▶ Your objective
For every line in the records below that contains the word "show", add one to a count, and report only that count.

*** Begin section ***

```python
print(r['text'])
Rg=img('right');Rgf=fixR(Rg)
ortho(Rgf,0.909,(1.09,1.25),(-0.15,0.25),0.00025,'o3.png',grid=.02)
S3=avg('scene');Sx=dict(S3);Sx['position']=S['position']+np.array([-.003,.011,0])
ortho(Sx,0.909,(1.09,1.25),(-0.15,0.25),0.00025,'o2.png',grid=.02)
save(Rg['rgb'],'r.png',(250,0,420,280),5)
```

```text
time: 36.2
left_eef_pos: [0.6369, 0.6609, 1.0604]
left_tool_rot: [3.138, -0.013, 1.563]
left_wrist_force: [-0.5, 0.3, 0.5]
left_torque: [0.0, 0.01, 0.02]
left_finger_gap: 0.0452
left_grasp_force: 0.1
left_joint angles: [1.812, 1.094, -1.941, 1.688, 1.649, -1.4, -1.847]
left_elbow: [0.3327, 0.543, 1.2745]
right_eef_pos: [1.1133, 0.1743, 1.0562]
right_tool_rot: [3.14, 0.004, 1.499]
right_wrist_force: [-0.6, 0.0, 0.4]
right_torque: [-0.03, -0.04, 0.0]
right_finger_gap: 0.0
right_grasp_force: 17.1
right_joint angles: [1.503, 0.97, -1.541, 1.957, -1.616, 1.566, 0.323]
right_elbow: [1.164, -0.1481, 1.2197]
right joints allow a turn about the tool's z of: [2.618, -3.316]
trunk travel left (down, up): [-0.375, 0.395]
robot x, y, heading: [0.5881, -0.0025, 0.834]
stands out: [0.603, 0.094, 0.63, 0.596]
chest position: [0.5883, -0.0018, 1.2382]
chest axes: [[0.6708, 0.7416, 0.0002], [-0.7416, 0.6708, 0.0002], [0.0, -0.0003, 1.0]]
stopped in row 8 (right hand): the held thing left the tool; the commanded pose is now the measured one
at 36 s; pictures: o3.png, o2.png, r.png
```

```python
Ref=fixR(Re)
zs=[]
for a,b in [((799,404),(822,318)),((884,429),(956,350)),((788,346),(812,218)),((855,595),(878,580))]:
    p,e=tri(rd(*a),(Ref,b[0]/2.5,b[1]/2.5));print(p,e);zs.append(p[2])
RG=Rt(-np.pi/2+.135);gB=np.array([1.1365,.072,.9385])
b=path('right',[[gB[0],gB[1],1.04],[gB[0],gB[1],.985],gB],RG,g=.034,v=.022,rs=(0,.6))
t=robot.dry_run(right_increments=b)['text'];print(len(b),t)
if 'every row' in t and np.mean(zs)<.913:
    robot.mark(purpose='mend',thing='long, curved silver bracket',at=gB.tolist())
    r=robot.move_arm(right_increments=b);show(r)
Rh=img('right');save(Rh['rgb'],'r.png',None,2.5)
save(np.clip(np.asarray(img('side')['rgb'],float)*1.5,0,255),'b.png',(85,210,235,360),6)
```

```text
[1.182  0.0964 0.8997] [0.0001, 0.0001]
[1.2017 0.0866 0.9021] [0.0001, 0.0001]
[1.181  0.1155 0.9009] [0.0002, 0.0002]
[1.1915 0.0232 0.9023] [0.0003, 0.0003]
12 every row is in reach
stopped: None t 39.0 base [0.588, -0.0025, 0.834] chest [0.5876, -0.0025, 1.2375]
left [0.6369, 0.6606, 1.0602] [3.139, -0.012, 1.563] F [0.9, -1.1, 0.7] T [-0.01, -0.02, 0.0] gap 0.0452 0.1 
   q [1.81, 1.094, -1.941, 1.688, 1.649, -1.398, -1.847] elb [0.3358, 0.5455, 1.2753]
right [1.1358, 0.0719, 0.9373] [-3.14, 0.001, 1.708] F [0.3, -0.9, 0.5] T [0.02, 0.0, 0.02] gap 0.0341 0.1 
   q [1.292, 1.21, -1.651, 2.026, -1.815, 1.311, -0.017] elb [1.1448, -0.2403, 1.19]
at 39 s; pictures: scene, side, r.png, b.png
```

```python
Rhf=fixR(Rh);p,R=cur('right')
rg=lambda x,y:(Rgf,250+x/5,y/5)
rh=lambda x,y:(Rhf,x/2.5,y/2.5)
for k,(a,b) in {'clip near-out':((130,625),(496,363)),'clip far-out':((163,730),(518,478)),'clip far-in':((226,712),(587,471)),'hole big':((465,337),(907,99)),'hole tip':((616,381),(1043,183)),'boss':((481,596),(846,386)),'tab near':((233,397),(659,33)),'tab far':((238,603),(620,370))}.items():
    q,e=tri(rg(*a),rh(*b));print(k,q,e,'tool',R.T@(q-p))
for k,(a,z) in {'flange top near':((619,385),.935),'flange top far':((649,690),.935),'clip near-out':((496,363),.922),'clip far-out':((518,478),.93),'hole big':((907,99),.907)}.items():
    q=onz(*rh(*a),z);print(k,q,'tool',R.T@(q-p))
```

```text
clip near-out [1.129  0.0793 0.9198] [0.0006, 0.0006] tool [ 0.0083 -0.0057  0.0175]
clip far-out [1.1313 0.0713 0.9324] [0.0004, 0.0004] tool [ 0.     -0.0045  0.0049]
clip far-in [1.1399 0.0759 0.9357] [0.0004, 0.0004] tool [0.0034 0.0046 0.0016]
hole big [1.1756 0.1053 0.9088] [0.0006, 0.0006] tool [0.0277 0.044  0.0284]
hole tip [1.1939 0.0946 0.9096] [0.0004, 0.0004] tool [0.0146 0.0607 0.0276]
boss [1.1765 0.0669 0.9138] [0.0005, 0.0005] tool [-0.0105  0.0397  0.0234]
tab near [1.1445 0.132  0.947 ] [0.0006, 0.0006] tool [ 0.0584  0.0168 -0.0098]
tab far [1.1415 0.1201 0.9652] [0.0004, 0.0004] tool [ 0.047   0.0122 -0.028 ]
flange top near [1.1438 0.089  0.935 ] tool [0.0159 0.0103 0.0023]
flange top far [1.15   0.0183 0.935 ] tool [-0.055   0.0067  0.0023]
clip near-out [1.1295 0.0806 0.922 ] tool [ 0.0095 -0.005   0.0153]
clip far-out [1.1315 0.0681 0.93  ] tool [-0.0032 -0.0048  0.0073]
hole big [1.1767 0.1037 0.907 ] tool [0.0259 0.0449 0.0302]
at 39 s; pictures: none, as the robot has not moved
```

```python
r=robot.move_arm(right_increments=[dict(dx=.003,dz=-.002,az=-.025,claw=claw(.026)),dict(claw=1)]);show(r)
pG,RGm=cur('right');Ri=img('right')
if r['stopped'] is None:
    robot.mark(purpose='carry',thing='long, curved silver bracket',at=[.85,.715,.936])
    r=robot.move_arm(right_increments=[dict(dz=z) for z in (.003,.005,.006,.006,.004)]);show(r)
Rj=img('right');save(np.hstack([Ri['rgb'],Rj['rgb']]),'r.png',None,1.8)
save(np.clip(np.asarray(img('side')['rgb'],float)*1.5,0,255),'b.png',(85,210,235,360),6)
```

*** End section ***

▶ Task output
3